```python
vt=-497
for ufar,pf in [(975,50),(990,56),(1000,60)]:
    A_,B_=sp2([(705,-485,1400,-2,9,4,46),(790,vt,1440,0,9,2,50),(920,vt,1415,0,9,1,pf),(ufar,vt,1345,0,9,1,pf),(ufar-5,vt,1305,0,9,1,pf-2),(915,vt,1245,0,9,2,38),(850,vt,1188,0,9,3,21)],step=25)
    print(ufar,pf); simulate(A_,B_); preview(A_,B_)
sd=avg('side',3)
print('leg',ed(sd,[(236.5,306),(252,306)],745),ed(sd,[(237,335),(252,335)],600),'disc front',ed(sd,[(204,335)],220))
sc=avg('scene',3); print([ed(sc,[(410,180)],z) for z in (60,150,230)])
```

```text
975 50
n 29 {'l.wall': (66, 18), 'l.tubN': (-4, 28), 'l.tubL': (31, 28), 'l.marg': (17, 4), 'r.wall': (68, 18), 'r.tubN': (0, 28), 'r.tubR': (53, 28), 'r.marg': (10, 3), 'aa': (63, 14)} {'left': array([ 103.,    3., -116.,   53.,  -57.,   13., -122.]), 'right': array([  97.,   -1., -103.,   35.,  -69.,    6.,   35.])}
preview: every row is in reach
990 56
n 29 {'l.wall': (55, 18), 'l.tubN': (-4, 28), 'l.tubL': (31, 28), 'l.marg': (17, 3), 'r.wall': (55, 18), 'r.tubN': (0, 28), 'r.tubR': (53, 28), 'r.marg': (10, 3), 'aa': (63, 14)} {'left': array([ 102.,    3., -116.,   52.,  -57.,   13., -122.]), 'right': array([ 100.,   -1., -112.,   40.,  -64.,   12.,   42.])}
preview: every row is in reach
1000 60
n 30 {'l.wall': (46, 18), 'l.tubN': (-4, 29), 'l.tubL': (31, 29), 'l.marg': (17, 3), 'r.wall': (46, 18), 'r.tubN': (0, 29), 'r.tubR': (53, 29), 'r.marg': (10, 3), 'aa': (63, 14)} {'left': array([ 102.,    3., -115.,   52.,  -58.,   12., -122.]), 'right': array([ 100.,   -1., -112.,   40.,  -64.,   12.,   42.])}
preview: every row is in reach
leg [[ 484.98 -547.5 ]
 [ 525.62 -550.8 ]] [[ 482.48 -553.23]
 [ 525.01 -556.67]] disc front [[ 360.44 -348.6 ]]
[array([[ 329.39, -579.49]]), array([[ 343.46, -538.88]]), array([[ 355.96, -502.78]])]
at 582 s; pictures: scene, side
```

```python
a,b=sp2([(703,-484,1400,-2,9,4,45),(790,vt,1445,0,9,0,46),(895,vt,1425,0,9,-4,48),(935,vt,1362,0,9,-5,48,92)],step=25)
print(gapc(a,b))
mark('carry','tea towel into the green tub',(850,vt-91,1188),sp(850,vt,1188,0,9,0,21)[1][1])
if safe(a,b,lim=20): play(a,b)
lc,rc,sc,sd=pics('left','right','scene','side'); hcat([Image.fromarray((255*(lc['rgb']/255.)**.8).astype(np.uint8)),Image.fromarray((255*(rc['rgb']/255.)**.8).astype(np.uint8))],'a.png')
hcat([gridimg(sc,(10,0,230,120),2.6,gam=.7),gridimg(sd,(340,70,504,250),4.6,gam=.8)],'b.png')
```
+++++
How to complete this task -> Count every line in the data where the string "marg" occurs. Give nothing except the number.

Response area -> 3